New data from the open-label extension of the ORIGIN trial suggests that atacicept, a dual BAFF/APRIL inhibitor, could significantly slow the rate of kidney function decline in patients with IgA nephropathy, potentially mirroring the physiological aging process of kidneys without the disease. The findings, presented at the American Society of Nephrology’s Kidney Week 2024, highlight atacicept's potential as a disease-modifying therapy.
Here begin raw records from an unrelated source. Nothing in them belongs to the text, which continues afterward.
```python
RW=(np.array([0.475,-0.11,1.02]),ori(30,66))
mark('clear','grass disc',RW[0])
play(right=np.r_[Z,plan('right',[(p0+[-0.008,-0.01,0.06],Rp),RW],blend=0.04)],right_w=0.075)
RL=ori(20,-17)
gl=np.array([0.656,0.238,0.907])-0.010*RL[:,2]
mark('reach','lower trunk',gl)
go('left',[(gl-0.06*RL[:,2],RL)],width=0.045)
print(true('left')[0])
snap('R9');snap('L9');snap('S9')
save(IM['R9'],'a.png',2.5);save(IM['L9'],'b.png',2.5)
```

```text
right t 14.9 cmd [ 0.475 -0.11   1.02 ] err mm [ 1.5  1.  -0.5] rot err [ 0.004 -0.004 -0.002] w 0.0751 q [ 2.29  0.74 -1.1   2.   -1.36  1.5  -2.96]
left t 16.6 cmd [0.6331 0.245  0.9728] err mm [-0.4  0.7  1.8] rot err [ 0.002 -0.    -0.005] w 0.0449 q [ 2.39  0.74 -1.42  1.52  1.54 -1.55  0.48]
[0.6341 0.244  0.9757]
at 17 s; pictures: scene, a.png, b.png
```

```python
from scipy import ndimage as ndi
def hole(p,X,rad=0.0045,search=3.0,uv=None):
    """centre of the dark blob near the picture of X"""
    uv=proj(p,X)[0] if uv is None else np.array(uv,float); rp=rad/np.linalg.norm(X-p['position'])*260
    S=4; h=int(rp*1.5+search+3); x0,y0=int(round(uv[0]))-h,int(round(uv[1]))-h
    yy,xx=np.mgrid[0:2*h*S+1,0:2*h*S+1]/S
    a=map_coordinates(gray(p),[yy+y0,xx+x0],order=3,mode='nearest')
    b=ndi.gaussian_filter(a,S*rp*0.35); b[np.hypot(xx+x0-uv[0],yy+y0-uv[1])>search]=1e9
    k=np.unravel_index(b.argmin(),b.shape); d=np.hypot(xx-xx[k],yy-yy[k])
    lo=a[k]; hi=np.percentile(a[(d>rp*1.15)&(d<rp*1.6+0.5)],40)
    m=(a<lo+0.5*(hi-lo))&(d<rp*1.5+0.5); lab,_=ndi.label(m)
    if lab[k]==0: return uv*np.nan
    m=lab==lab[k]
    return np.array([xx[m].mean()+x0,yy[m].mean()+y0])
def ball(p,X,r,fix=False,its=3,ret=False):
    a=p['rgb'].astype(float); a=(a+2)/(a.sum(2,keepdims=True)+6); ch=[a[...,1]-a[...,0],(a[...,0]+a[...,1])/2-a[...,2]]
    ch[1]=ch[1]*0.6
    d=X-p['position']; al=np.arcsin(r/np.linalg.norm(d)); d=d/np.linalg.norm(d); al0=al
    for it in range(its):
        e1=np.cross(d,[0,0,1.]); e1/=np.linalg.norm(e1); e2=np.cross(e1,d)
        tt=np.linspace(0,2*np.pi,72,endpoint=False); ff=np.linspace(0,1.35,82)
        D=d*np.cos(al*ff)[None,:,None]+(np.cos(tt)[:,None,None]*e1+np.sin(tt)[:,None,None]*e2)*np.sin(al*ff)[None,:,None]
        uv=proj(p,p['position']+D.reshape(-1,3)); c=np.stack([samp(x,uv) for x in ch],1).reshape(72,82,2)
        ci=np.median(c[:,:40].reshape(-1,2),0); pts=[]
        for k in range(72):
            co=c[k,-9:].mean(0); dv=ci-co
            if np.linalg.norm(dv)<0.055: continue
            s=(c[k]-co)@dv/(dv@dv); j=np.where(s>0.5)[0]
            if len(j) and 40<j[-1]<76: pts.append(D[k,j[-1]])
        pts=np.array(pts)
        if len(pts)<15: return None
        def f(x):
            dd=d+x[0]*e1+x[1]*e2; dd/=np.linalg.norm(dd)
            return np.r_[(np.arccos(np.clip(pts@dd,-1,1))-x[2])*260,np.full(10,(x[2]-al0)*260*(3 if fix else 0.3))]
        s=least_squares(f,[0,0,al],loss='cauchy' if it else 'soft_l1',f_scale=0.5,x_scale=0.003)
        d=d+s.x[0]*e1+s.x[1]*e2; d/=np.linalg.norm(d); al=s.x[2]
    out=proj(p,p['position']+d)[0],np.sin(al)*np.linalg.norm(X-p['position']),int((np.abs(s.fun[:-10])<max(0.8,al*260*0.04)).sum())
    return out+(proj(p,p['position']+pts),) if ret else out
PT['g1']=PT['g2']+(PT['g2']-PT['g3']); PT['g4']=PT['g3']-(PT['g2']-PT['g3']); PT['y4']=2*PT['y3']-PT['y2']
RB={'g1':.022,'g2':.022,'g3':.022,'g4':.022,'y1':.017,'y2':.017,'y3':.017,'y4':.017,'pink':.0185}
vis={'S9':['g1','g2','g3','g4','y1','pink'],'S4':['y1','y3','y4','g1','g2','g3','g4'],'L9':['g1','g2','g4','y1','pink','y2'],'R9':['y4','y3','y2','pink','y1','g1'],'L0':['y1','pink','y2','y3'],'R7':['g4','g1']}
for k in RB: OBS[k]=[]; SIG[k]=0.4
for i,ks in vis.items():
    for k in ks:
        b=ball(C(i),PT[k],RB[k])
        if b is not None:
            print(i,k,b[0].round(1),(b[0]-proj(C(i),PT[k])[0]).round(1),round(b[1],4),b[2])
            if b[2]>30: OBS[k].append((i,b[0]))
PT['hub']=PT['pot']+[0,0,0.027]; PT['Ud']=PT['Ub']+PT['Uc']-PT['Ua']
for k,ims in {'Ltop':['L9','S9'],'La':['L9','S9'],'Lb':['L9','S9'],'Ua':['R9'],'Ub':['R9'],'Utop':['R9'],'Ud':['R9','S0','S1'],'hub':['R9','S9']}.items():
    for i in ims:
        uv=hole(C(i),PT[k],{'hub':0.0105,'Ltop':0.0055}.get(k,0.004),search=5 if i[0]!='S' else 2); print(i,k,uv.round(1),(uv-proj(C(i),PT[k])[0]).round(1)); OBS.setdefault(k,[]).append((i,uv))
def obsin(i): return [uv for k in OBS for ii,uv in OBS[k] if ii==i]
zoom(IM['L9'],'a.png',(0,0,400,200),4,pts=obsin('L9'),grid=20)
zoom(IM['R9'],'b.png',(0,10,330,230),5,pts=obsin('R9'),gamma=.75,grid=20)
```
Sustained Reductions in Key Disease Markers
The ORIGIN trial's extension demonstrated that atacicept was associated with sustained reductions in several key markers of IgA nephropathy, including galactose-deficient IgA1 (Gd-IgA1), hematuria, and urine protein to creatinine ratio (UPCR). The 96-week data revealed a 66% mean reduction in Gd-IgA1 levels and a 52% reduction in UPCR. The percentage of patients with hematuria also decreased significantly.
Impact on Kidney Function
Notably, the mean eGFR annualized slope was -0.6 (SE, 0.5) mL/min/1.73m2 per year. According to principal investigator Jonathan Barratt, PhD, Mayer Professor of Renal Medicine at the University of Leicester, this indicates a slowing in the loss of kidney function to a level associated with physiological aging. "So, actually, back to almost health for kidneys, and this is in a high-risk group of patients with IgA nephropathy, where, traditionally, we would expect them to lose 5 to 6 mLs of GFR every year. So, really astounding results and something that I certainly didn't think I was going to see in terms of new therapies."
Trial Design and Patient Population
The phase 2b ORIGIN trial initially enrolled participants from 65 centers across 13 countries, who were administered atacicept or placebo weekly for 36 weeks. Following this, patients entered an open-label extension where all received atacicept 150 mg for an additional 60 weeks. Of the 113 patients who received at least one dose of atacicept, 90% completed the open-label extension. The cohort had a median age of 37 years, with a mean baseline eGFR of 62 mL/min/1.73m2 and a mean UPCR of 1.8 g/g.
Safety Profile
The safety data from the 60-week open-label extension period showed a similar proportion of patients with treatment-emergent adverse events (77%) compared to the atacicept group during the 36-week double-blind period (73%) and the placebo group (82%).
Future Implications
Atacicept is currently under evaluation in a phase 3 trial, ORIGIN. Vera Therapeutics announced the completion of enrollment for this trial in September 2024, with topline results anticipated in Q2 2025. These findings could represent a significant advancement in preventing kidney failure in patients with IgA nephropathy.